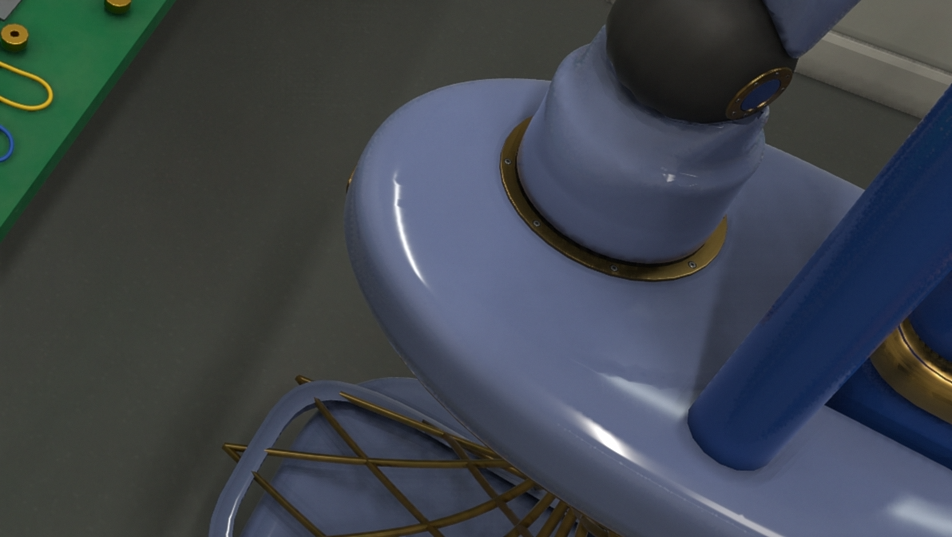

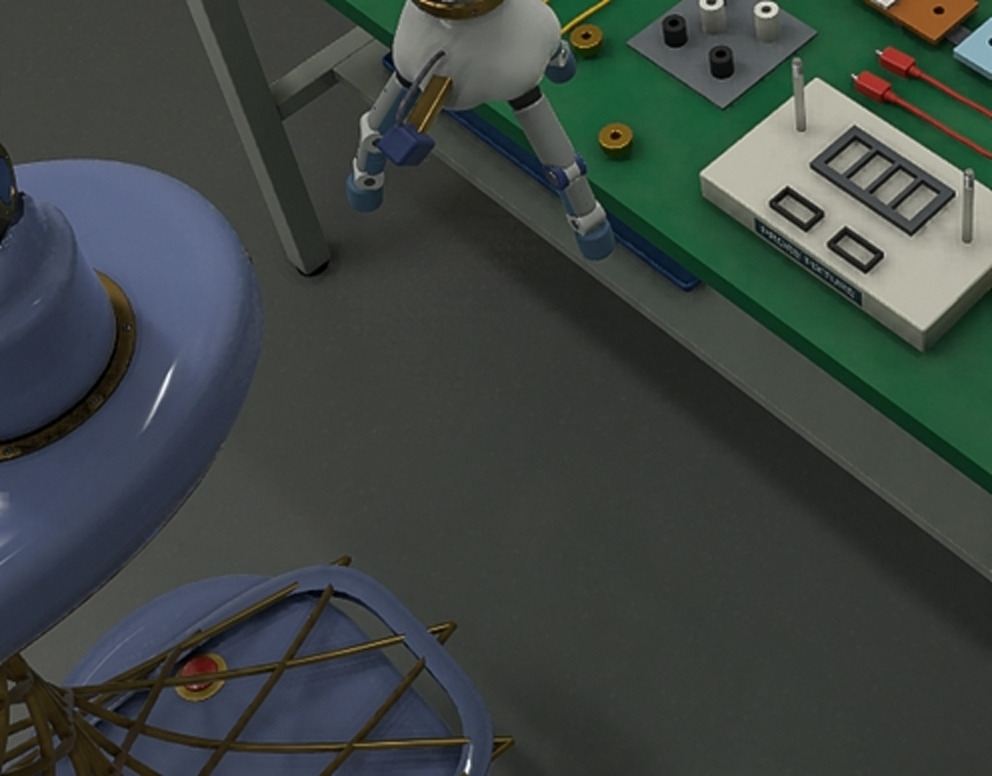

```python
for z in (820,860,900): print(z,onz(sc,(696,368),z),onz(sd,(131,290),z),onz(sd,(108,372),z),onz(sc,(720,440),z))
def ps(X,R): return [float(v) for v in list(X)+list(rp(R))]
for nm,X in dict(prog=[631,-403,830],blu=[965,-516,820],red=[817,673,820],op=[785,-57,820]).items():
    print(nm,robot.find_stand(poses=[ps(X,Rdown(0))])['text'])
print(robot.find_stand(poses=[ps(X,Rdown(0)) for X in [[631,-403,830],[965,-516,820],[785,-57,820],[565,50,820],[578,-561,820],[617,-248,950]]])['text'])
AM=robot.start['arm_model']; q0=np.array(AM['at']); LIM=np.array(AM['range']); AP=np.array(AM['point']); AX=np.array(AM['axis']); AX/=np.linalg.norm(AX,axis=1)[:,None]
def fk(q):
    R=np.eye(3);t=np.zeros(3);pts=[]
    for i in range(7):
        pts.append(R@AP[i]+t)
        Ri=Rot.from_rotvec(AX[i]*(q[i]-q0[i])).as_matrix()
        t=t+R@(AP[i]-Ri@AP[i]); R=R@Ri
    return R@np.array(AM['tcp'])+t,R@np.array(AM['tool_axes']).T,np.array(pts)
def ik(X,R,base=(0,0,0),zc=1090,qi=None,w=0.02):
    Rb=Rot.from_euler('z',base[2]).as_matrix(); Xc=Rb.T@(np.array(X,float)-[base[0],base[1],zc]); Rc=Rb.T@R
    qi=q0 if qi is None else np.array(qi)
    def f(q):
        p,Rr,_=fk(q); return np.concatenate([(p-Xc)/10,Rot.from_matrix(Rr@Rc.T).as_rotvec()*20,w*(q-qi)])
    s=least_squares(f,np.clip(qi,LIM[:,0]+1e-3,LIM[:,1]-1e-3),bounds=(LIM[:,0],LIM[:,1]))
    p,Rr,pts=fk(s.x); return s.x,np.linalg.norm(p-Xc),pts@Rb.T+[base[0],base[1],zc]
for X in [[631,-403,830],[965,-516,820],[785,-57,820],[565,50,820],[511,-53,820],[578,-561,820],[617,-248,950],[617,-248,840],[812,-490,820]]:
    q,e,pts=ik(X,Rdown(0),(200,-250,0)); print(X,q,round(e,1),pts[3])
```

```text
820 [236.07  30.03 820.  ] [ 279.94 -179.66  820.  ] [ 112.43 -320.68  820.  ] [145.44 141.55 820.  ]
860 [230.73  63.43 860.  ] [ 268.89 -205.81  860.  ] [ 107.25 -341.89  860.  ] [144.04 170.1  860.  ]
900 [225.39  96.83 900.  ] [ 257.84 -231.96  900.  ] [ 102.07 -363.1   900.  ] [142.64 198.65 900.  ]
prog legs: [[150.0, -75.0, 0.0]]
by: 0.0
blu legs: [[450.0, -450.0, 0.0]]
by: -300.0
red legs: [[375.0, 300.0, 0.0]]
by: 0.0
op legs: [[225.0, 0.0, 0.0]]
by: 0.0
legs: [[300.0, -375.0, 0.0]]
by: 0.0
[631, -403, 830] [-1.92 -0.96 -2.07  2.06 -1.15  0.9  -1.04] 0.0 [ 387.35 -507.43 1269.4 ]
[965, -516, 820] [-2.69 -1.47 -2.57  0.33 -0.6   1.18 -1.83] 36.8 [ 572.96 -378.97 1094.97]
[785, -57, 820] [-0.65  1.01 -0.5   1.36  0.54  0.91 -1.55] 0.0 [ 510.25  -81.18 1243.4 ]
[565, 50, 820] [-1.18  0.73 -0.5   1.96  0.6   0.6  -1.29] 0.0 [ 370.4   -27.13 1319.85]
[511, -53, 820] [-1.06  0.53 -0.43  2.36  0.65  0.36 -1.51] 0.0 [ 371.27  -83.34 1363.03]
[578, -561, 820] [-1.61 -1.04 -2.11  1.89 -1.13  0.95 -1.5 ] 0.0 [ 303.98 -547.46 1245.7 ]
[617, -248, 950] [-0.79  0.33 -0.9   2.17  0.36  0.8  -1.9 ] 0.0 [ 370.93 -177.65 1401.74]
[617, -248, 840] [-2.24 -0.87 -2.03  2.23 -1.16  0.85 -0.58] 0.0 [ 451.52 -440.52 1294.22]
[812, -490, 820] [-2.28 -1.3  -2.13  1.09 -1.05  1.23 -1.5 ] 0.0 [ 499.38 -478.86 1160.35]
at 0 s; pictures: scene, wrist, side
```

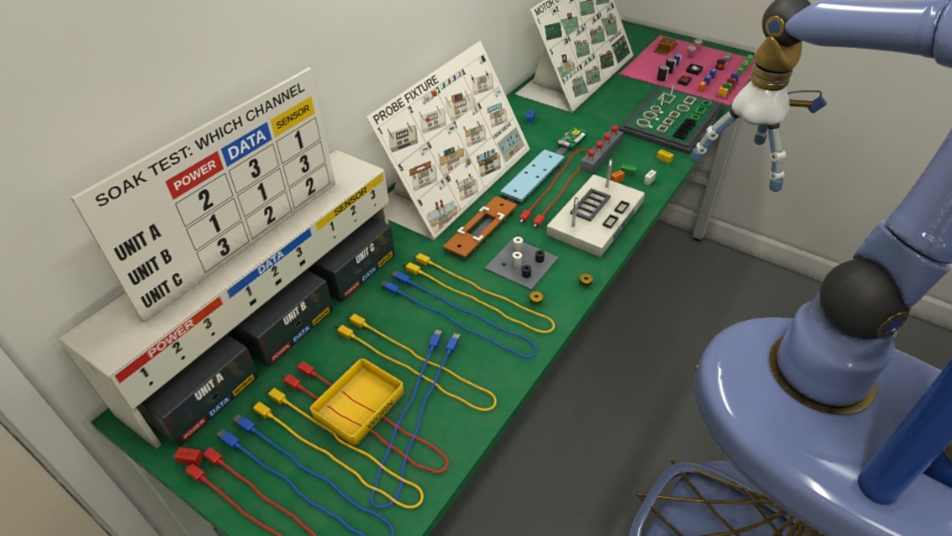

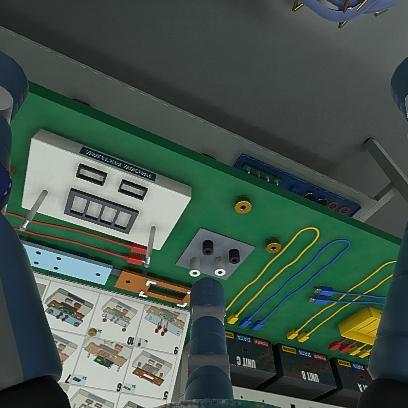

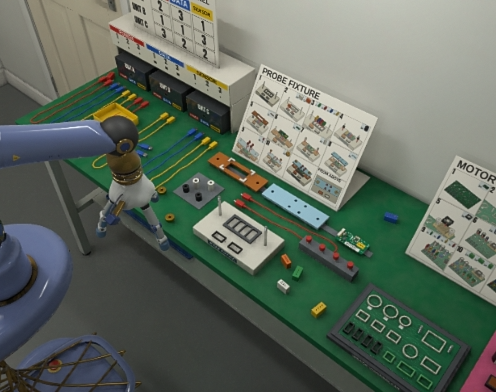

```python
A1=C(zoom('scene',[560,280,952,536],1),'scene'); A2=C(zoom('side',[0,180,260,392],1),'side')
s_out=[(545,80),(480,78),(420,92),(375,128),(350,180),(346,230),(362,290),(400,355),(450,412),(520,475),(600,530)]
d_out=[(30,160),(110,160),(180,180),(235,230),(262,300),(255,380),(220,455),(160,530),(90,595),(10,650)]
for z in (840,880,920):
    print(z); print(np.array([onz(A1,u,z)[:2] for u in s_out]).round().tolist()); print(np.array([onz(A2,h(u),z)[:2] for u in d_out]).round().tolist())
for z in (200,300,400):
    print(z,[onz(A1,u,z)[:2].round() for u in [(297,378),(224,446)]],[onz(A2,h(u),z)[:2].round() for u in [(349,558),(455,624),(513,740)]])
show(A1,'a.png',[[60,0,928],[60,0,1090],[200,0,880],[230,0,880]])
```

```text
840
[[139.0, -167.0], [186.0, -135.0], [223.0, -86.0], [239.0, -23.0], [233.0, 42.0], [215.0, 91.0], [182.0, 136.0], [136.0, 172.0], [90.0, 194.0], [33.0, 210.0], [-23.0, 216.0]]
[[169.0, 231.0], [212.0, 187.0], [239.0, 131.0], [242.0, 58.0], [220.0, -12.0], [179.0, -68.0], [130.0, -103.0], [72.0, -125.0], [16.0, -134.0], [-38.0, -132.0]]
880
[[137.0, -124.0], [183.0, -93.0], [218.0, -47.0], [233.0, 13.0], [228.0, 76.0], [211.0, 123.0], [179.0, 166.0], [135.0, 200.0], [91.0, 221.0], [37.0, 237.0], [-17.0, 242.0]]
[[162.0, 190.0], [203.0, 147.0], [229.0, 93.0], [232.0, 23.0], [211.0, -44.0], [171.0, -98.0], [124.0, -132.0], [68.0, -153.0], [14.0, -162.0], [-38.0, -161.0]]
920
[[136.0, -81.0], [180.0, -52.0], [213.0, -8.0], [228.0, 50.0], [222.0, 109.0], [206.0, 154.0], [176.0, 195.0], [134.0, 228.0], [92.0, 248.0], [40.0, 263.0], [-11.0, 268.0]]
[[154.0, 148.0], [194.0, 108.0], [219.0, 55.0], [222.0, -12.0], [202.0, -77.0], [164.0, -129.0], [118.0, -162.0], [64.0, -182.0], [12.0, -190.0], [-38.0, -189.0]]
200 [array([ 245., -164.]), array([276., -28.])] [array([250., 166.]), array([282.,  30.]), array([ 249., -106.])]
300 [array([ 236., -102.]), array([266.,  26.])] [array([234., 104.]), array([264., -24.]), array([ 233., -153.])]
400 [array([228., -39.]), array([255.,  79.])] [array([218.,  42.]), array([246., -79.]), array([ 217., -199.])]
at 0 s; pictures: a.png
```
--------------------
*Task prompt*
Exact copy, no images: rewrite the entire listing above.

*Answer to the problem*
```python
for z in (820,860,900): print(z,onz(sc,(696,368),z),onz(sd,(131,290),z),onz(sd,(108,372),z),onz(sc,(720,440),z))
def ps(X,R): return [float(v) for v in list(X)+list(rp(R))]
for nm,X in dict(prog=[631,-403,830],blu=[965,-516,820],red=[817,673,820],op=[785,-57,820]).items():
    print(nm,robot.find_stand(poses=[ps(X,Rdown(0))])['text'])
print(robot.find_stand(poses=[ps(X,Rdown(0)) for X in [[631,-403,830],[965,-516,820],[785,-57,820],[565,50,820],[578,-561,820],[617,-248,950]]])['text'])
AM=robot.start['arm_model']; q0=np.array(AM['at']); LIM=np.array(AM['range']); AP=np.array(AM['point']); AX=np.array(AM['axis']); AX/=np.linalg.norm(AX,axis=1)[:,None]
def fk(q):
    R=np.eye(3);t=np.zeros(3);pts=[]
    for i in range(7):
        pts.append(R@AP[i]+t)
        Ri=Rot.from_rotvec(AX[i]*(q[i]-q0[i])).as_matrix()
        t=t+R@(AP[i]-Ri@AP[i]); R=R@Ri
    return R@np.array(AM['tcp'])+t,R@np.array(AM['tool_axes']).T,np.array(pts)
def ik(X,R,base=(0,0,0),zc=1090,qi=None,w=0.02):
    Rb=Rot.from_euler('z',base[2]).as_matrix(); Xc=Rb.T@(np.array(X,float)-[base[0],base[1],zc]); Rc=Rb.T@R
    qi=q0 if qi is None else np.array(qi)
    def f(q):
        p,Rr,_=fk(q); return np.concatenate([(p-Xc)/10,Rot.from_matrix(Rr@Rc.T).as_rotvec()*20,w*(q-qi)])
    s=least_squares(f,np.clip(qi,LIM[:,0]+1e-3,LIM[:,1]-1e-3),bounds=(LIM[:,0],LIM[:,1]))
    p,Rr,pts=fk(s.x); return s.x,np.linalg.norm(p-Xc),pts@Rb.T+[base[0],base[1],zc]
for X in [[631,-403,830],[965,-516,820],[785,-57,820],[565,50,820],[511,-53,820],[578,-561,820],[617,-248,950],[617,-248,840],[812,-490,820]]:
    q,e,pts=ik(X,Rdown(0),(200,-250,0)); print(X,q,round(e,1),pts[3])
```

```text
820 [236.07  30.03 820.  ] [ 279.94 -179.66  820.  ] [ 112.43 -320.68  820.  ] [145.44 141.55 820.  ]
860 [230.73  63.43 860.  ] [ 268.89 -205.81  860.  ] [ 107.25 -341.89  860.  ] [144.04 170.1  860.  ]
900 [225.39  96.83 900.  ] [ 257.84 -231.96  900.  ] [ 102.07 -363.1   900.  ] [142.64 198.65 900.  ]
prog legs: [[150.0, -75.0, 0.0]]
by: 0.0
blu legs: [[450.0, -450.0, 0.0]]
by: -300.0
red legs: [[375.0, 300.0, 0.0]]
by: 0.0
op legs: [[225.0, 0.0, 0.0]]
by: 0.0
legs: [[300.0, -375.0, 0.0]]
by: 0.0
[631, -403, 830] [-1.92 -0.96 -2.07  2.06 -1.15  0.9  -1.04] 0.0 [ 387.35 -507.43 1269.4 ]
[965, -516, 820] [-2.69 -1.47 -2.57  0.33 -0.6   1.18 -1.83] 36.8 [ 572.96 -378.97 1094.97]
[785, -57, 820] [-0.65  1.01 -0.5   1.36  0.54  0.91 -1.55] 0.0 [ 510.25  -81.18 1243.4 ]
[565, 50, 820] [-1.18  0.73 -0.5   1.96  0.6   0.6  -1.29] 0.0 [ 370.4   -27.13 1319.85]
[511, -53, 820] [-1.06  0.53 -0.43  2.36  0.65  0.36 -1.51] 0.0 [ 371.27  -83.34 1363.03]
[578, -561, 820] [-1.61 -1.04 -2.11  1.89 -1.13  0.95 -1.5 ] 0.0 [ 303.98 -547.46 1245.7 ]
[617, -248, 950] [-0.79  0.33 -0.9   2.17  0.36  0.8  -1.9 ] 0.0 [ 370.93 -177.65 1401.74]
[617, -248, 840] [-2.24 -0.87 -2.03  2.23 -1.16  0.85 -0.58] 0.0 [ 451.52 -440.52 1294.22]
[812, -490, 820] [-2.28 -1.3  -2.13  1.09 -1.05  1.23 -1.5 ] 0.0 [ 499.38 -478.86 1160.35]
at 0 s; pictures: scene, wrist, side
```




```python
A1=C(zoom('scene',[560,280,952,536],1),'scene'); A2=C(zoom('side',[0,180,260,392],1),'side')
s_out=[(545,80),(480,78),(420,92),(375,128),(350,180),(346,230),(362,290),(400,355),(450,412),(520,475),(600,530)]
d_out=[(30,160),(110,160),(180,180),(235,230),(262,300),(255,380),(220,455),(160,530),(90,595),(10,650)]
for z in (840,880,920):
    print(z); print(np.array([onz(A1,u,z)[:2] for u in s_out]).round().tolist()); print(np.array([onz(A2,h(u),z)[:2] for u in d_out]).round().tolist())
for z in (200,300,400):
    print(z,[onz(A1,u,z)[:2].round() for u in [(297,378),(224,446)]],[onz(A2,h(u),z)[:2].round() for u in [(349,558),(455,624),(513,740)]])
show(A1,'a.png',[[60,0,928],[60,0,1090],[200,0,880],[230,0,880]])
```

```text
840
[[139.0, -167.0], [186.0, -135.0], [223.0, -86.0], [239.0, -23.0], [233.0, 42.0], [215.0, 91.0], [182.0, 136.0], [136.0, 172.0], [90.0, 194.0], [33.0, 210.0], [-23.0, 216.0]]
[[169.0, 231.0], [212.0, 187.0], [239.0, 131.0], [242.0, 58.0], [220.0, -12.0], [179.0, -68.0], [130.0, -103.0], [72.0, -125.0], [16.0, -134.0], [-38.0, -132.0]]
880
[[137.0, -124.0], [183.0, -93.0], [218.0, -47.0], [233.0, 13.0], [228.0, 76.0], [211.0, 123.0], [179.0, 166.0], [135.0, 200.0], [91.0, 221.0], [37.0, 237.0], [-17.0, 242.0]]
[[162.0, 190.0], [203.0, 147.0], [229.0, 93.0], [232.0, 23.0], [211.0, -44.0], [171.0, -98.0], [124.0, -132.0], [68.0, -153.0], [14.0, -162.0], [-38.0, -161.0]]
920
[[136.0, -81.0], [180.0, -52.0], [213.0, -8.0], [228.0, 50.0], [222.0, 109.0], [206.0, 154.0], [176.0, 195.0], [134.0, 228.0], [92.0, 248.0], [40.0, 263.0], [-11.0, 268.0]]
[[154.0, 148.0], [194.0, 108.0], [219.0, 55.0], [222.0, -12.0], [202.0, -77.0], [164.0, -129.0], [118.0, -162.0], [64.0, -182.0], [12.0, -190.0], [-38.0, -189.0]]
200 [array([ 245., -164.]), array([276., -28.])] [array([250., 166.]), array([282.,  30.]), array([ 249., -106.])]
300 [array([ 236., -102.]), array([266.,  26.])] [array([234., 104.]), array([264., -24.]), array([ 233., -153.])]
400 [array([228., -39.]), array([255.,  79.])] [array([218.,  42.]), array([246., -79.]), array([ 217., -199.])]
at 0 s; pictures: a.png
```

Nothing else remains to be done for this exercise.